Gli analisti occidentali e israeliani non sembrano particolarmente allarmati dagli ultimi eventi. Peter W Singer, esperto di droni interpellato dal Los Angeles Times, non crede che i velivoli in possesso del movimento islamista possa essere effettivamente armato con missili o altri tipi di ordigni. “(I droni) non alterano il rapporto di forza tra Israele e Hamas”, ha dichiarato. Anche Robert Naiman, direttore del Just Foreign Policy, in una intervista alla NBC si è mostrato scettico: “Cosa possono fare i droni per Hamas più di quello che sono riusciti a fare i razzi? La parola drone è affascinante e suona bene alle orecchie di Hamas, ma non cambia le cose in modo sostanziale”. Sulla stessa lunghezza d’onda Paul Schulte, ricercatore senior del Kings College di Londra: “I droni sono più grandi dei razzi e dunque più difficili da contrabbandare attraverso i tunnel, sono probabilmente più costosi, più vulnerabili e più facili da abbattere. Anche il sistema di comando a distanza potrebbe essere intercettato e manomesso dall’IDF”. Anche per Dan Gittinger, co-direttore del Center for the Study of the Drone di New York, l’efficacia dei velivoli è limitata, ma prevede un loro più esteso equilibrio durante la fase dell’invasione di terra, per monitorare i movimenti del nemico.

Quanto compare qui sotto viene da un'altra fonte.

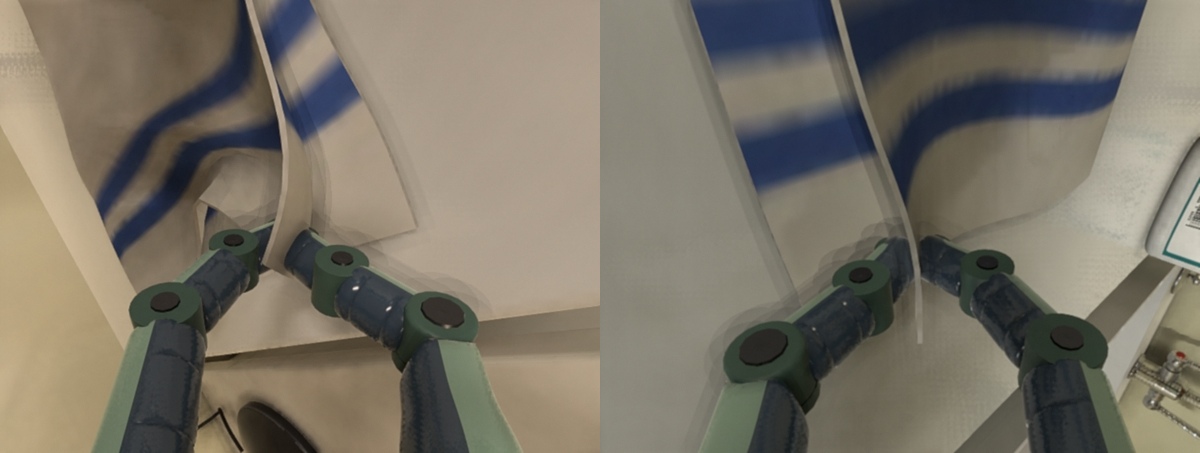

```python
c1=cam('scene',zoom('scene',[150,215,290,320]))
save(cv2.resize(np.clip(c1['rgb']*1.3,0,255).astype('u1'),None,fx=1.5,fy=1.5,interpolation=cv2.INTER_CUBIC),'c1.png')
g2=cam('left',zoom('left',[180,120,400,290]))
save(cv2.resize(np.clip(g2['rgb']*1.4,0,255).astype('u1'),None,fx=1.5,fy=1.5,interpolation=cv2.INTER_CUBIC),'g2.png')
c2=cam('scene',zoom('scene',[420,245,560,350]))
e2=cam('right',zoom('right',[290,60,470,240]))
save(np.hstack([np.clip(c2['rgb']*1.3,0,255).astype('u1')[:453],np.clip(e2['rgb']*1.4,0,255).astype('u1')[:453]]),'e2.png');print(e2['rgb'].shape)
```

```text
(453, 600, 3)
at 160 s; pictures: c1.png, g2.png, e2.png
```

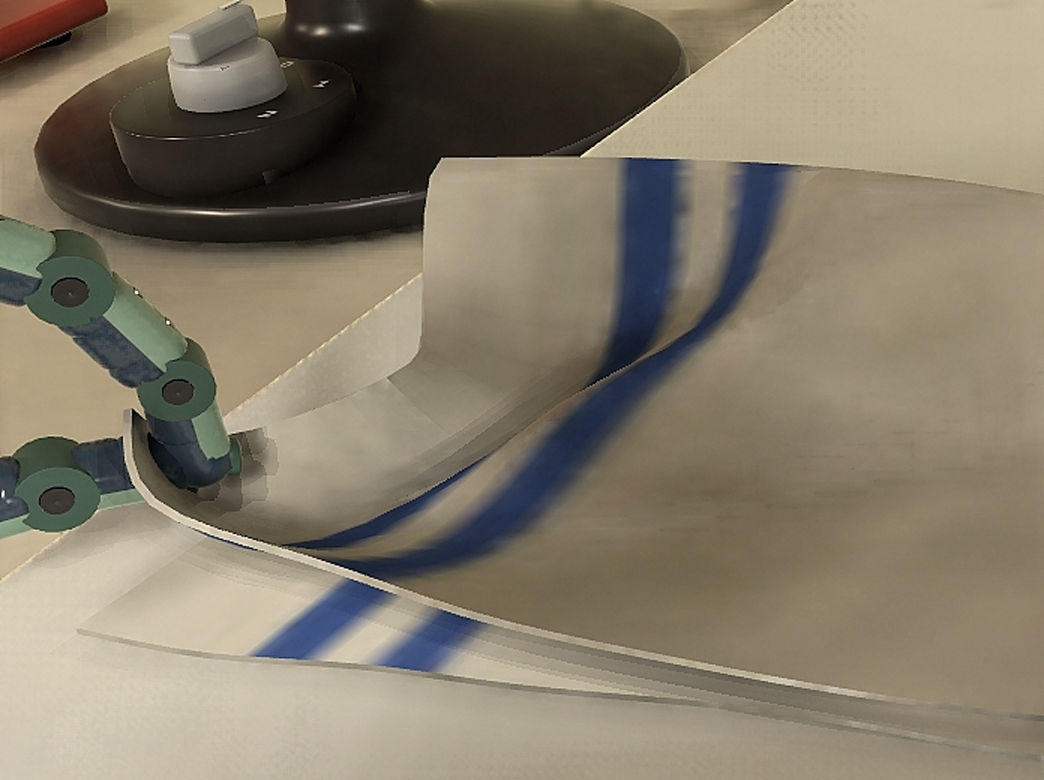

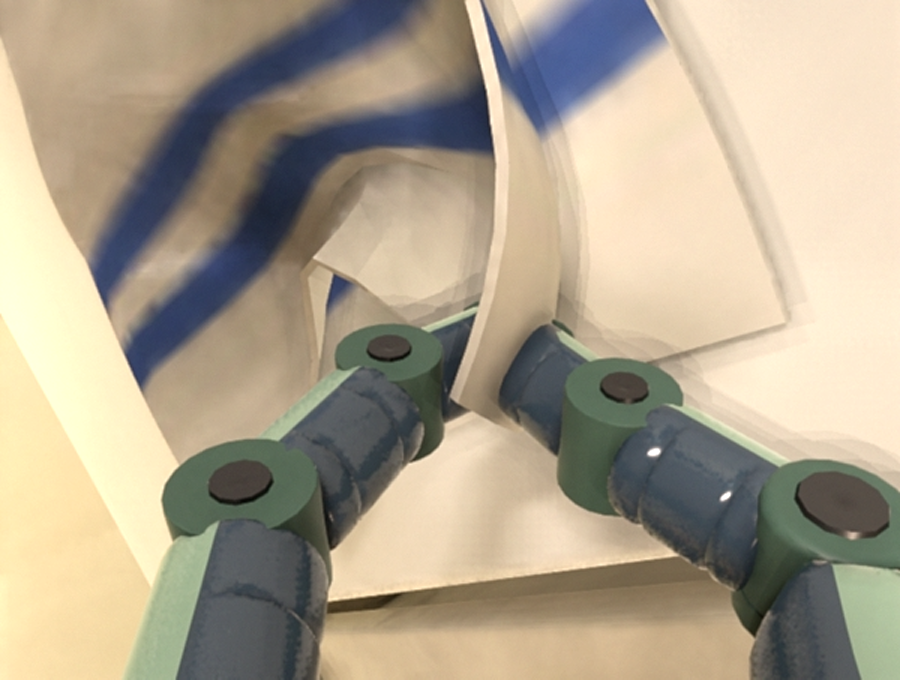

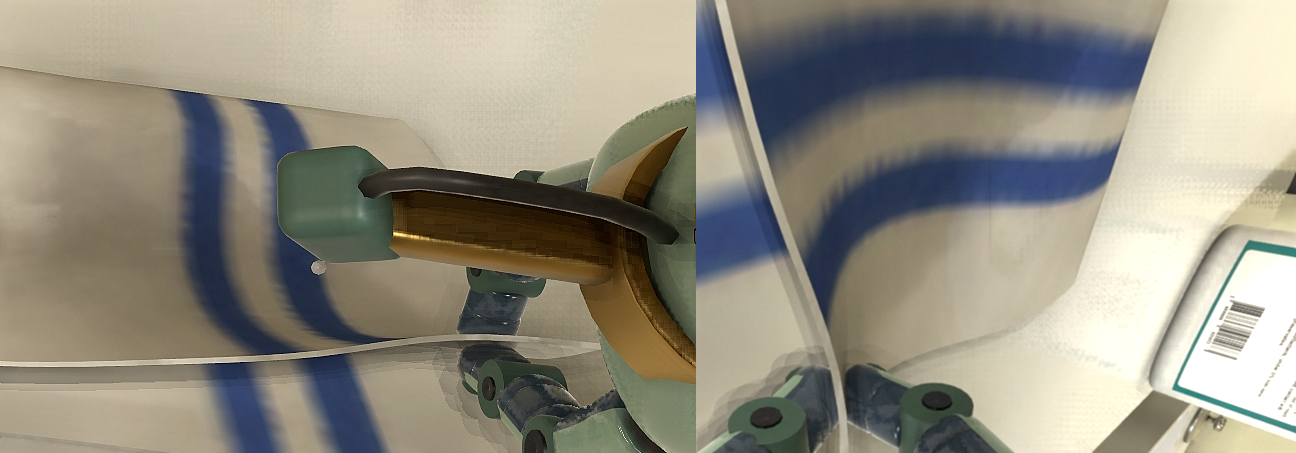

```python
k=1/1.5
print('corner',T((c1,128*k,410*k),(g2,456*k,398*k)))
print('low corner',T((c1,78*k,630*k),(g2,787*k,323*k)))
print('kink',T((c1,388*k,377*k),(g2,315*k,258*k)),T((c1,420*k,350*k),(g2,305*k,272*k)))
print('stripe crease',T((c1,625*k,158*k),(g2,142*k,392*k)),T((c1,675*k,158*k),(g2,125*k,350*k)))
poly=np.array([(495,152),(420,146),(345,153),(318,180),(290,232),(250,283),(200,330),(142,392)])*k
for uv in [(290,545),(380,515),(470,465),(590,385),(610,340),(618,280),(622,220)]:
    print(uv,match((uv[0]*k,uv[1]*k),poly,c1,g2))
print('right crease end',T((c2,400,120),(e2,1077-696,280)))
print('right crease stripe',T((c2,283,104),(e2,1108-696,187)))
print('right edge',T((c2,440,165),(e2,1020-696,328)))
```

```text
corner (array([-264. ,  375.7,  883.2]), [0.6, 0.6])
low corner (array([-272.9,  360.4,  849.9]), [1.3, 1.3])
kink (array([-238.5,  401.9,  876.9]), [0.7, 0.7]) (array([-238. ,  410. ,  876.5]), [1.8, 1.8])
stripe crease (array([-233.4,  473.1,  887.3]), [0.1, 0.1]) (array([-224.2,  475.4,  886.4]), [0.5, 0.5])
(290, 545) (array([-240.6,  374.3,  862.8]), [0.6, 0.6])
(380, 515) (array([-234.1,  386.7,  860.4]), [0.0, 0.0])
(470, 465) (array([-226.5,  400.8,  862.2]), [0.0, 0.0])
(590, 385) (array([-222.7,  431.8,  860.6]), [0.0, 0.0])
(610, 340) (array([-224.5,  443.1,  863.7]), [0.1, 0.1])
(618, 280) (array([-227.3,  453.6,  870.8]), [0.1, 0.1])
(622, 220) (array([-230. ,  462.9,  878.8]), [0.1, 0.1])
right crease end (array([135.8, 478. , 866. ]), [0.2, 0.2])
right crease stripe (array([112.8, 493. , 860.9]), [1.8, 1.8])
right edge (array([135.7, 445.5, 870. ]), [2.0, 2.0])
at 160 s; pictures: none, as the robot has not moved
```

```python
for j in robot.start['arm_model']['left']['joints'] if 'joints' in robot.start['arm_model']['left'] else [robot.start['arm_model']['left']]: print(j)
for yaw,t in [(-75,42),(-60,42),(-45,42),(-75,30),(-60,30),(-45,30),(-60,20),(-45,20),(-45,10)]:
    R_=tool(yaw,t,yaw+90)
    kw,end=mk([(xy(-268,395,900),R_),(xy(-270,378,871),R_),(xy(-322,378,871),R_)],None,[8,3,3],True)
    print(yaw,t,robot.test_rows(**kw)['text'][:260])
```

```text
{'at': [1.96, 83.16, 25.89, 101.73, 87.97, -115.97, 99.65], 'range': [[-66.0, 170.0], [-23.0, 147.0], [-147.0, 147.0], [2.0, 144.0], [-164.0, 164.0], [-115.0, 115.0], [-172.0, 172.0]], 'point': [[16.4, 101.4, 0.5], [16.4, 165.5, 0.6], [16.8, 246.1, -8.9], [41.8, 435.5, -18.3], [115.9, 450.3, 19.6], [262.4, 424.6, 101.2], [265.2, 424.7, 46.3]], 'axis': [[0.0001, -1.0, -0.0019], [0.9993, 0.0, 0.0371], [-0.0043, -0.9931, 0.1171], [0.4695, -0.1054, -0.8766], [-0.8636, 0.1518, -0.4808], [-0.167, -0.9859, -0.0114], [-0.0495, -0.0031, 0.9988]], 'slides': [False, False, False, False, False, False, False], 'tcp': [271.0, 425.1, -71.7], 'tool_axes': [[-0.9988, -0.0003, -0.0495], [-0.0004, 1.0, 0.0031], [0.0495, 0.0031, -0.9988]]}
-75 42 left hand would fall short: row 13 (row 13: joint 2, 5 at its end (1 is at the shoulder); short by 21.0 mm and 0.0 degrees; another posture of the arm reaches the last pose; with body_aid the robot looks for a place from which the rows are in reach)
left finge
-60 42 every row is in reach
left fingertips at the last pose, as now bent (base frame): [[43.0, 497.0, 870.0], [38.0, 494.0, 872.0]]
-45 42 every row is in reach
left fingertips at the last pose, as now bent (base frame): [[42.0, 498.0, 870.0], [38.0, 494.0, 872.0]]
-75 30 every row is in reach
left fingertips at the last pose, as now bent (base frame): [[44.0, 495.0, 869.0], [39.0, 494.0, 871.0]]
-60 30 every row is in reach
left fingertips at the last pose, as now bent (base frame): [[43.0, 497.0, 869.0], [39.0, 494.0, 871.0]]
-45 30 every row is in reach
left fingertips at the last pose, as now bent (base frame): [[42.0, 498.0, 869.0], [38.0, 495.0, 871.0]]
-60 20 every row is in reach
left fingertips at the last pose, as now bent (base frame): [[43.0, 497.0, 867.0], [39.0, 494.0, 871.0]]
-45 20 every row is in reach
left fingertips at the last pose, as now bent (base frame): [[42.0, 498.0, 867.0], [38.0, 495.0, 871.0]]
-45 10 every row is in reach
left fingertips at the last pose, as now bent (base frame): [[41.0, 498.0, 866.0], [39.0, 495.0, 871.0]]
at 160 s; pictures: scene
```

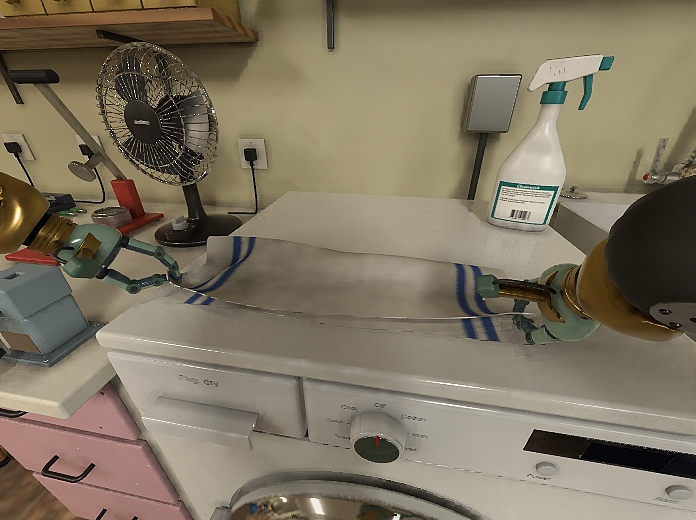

Al di là delle speculazioni e delle considerazioni tecniche, gli esperti sono concordi nel considerare i droni uno strumento di propaganda potente per il movimento islamista che controlla la Striscia. Senza in alcun modo alterare la sproporzione militare e tecnologica tra i due schieramenti, i droni testimoniano il fatto che Hamas è stato capace di dotarsi di una forza aerea, ancorché rudimentale e di penetrare a fondo nel territorio e nello spazio aereo del nemico, come mai era successo prima.

Lo sforzo di Hamas per dotarsi di nuovi strumenti di attacco contro Israele è diventato, paradossalmente, un argomento della retorica militarista dello Stato ebraico, nelle parole del Ministro della Difesa Moshe Yaalon: “Hamas sta tentando di tutto per raggiungere qualche risultato, è dunque cruciale mantenere alto il nostro livello di prontezza.”